Molto più combattuta fu la battaglia in Prussia Orientale (attaccata dal 13 gennaio da un altro massiccio raggruppamento sovietico): i tedeschi, in difesa del suolo patrio, si batterono con abilità e efficacia, sfruttando il terreno boscoso e le solide fortificazioni. I russi dovettero impegnarsi in estenuanti e sanguinosi attacchi frontali, impiegando grandi quantità di artiglieria pesante; alcune colonne corazzate raggiunsero la costa Baltica presso Marienburg il 27 gennaio, ma i tedeschi contrattaccarono e una parte delle truppe riuscì a ripiegare in Pomerania. Le superstiti navi da guerra della Kriegsmarine intervennero con le loro artiglierie in aiuto delle truppe a terra e inoltre eseguirono numerose evacuazioni di reparti militari e soprattutto di civili in fuga davanti alla valanga devastatrice dei russi. La lotta si prolungò fino ad aprile; progressivamente le forze tedesche vennero frammentate e distrutte dopo lotta accanita e ingenti perdite (585.000 perdite russe. La poderosa fortezza di Königsberg venne attaccata a partire dal 1º aprile dalle forze sovietiche, guidate personalmente dal maresciallo Vasilevsky e conquistata il 9 aprile, grazie all'impiego in massa dell'artiglieria pesante e di grandi rinforzi di aviazione (150.000 perdite tedesche.
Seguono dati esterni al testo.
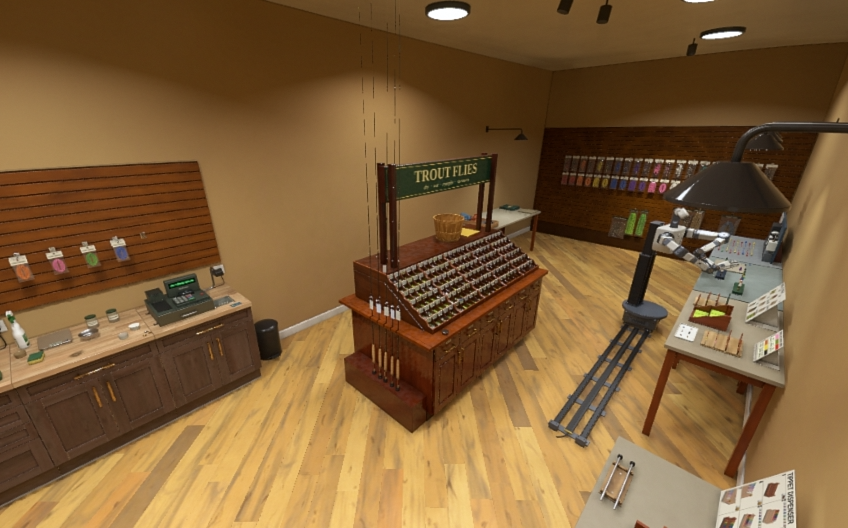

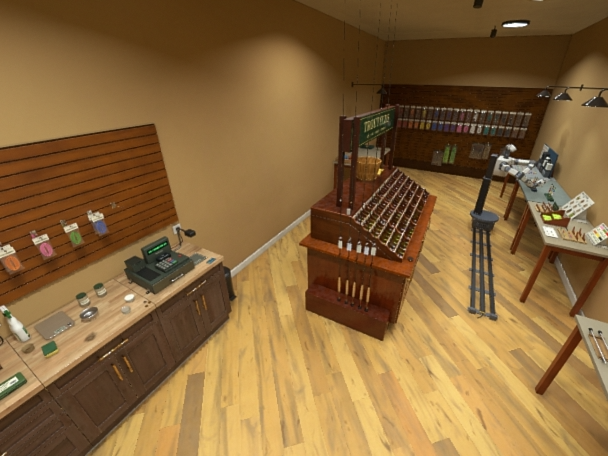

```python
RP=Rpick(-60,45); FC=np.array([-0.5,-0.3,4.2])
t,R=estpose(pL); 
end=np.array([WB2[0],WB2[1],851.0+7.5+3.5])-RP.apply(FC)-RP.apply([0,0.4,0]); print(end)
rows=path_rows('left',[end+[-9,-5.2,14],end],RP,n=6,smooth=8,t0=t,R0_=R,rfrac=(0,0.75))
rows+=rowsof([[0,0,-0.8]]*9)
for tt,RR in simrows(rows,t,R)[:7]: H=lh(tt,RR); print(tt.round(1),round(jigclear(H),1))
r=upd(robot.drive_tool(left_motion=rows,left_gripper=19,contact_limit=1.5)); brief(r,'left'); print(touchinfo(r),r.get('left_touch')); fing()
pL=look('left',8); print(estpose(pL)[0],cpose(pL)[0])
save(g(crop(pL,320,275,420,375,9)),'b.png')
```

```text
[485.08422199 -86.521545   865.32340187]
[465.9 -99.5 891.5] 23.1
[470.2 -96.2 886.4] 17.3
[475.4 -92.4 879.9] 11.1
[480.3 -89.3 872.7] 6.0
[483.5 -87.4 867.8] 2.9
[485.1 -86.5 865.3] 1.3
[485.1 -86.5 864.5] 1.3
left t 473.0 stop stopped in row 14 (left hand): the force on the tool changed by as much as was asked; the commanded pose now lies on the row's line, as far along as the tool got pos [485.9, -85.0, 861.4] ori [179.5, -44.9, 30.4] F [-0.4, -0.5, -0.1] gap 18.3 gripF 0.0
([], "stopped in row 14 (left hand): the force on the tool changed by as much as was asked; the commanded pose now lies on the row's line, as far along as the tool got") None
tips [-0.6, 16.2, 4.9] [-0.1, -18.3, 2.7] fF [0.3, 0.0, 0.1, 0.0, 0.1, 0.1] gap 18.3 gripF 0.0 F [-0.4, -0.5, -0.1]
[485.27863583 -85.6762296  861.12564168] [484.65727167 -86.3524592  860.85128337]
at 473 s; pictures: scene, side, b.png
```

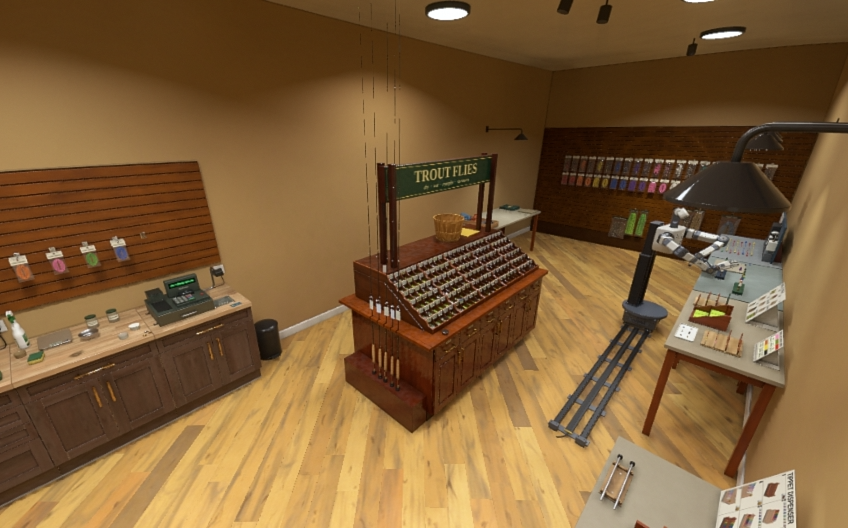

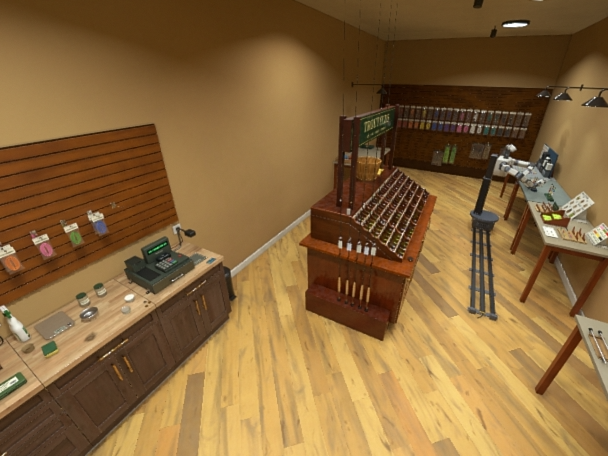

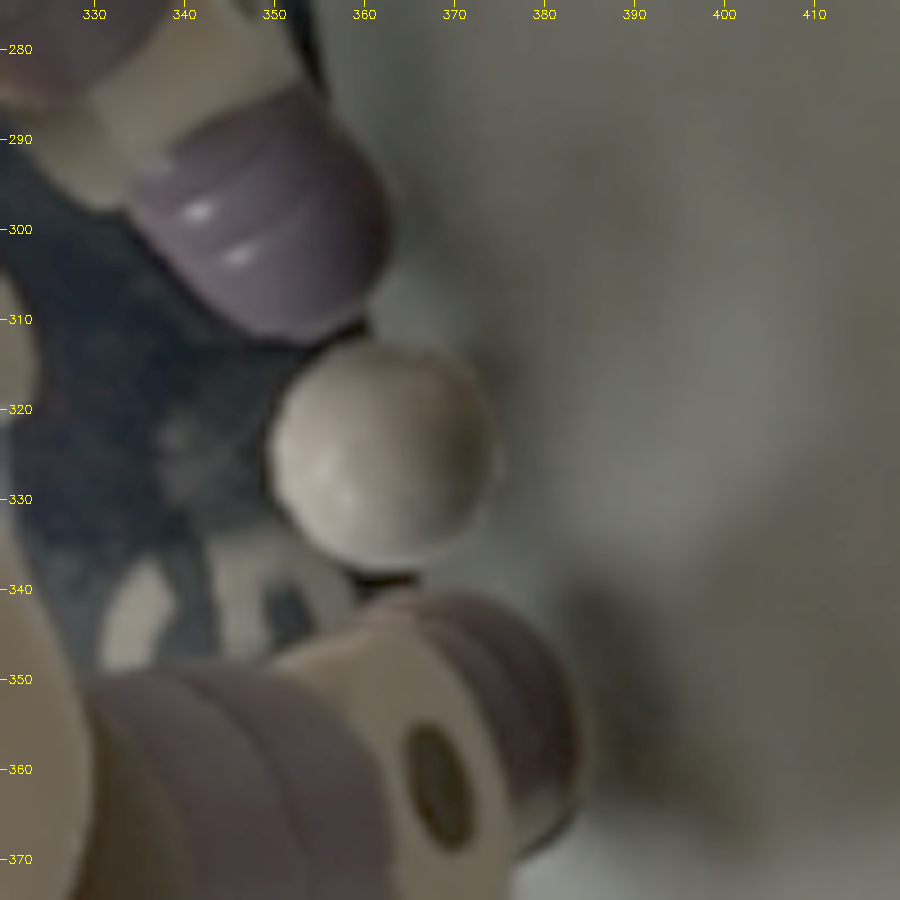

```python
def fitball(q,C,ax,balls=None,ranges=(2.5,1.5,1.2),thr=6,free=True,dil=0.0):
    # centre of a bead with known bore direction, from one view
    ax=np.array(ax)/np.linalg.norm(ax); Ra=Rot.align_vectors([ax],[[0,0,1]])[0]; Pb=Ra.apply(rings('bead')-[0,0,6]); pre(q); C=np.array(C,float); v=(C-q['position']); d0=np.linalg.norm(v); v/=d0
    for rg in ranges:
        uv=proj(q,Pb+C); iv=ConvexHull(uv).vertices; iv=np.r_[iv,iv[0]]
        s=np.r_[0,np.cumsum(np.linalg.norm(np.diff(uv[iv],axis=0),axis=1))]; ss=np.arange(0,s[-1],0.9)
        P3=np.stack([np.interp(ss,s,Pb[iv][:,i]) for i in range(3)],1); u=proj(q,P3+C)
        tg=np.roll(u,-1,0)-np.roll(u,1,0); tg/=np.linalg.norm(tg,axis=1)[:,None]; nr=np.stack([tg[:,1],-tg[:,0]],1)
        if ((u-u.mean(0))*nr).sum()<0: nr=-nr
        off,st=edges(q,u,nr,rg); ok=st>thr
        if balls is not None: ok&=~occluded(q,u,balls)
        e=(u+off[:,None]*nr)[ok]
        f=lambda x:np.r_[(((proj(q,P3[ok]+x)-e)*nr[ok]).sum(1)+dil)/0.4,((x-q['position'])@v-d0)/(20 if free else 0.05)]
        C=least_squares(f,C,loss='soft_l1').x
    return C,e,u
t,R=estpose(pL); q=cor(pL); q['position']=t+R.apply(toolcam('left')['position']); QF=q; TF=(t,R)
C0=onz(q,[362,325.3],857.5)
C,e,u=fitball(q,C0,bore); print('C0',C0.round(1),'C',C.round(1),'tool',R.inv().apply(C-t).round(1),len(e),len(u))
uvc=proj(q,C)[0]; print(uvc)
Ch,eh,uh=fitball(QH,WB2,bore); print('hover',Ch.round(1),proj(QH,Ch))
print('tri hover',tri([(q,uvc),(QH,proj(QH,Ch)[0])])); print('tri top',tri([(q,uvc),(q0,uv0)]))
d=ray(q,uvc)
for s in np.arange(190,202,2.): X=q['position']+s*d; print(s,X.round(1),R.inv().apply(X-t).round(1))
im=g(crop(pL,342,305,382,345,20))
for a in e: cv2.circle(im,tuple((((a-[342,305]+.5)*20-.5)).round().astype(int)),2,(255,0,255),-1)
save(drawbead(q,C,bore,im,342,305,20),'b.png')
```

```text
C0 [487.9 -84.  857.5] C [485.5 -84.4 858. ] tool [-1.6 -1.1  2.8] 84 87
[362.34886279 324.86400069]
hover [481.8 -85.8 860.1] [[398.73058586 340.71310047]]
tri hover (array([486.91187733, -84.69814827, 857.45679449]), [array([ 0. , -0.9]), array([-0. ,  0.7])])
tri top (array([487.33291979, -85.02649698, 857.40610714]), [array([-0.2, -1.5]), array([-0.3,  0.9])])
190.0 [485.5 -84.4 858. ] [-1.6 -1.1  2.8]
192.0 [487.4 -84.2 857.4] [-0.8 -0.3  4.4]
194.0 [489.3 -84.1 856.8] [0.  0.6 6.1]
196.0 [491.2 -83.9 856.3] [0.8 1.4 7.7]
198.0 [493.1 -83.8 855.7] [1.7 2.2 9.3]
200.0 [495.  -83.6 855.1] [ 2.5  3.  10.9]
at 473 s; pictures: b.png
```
Piccoli nuclei di resistenza tedeschi rimasero attivi nella regione del Frisches Haff fino alla capitolazione del Terzo Reich.
Mentre si prolungava l'aspra battaglia in Prussia Orientale, le potenti forze russe giunte all'Oder avevano interrotto in febbraio la loro avanzata verso Berlino. Questa inattesa tregua era dovuta alla capacità di Hitler e dei tedeschi di ricostituire un nuovo fronte difensivo con i resti delle forze sconfitte e con l'afflusso di circa 20-25 divisioni dall'ovest e dall'Italia; all'esaurimento e alle difficoltà logistiche delle forze sovietiche (dopo un'avanzata di 600 km); alla decisione di Stalin, impegnato in quel momento nel 'grande gioco' della conferenza di Jalta, di non rischiare un balzo immediato su Berlino, per timore di uno scacco a causa dei fianchi esposti delle avanguardie sull'Oder. Durante febbraio e marzo, quindi, l'Armata Rossa si impegnò nel rastrellamento delle sacche di resistenza tedesche rimaste indietro (che si batterono con accanimento) e nella sconfitta delle forze nemiche in Pomerania e in Slesia, in preparazione dell'ultima grande battaglia di Berlino.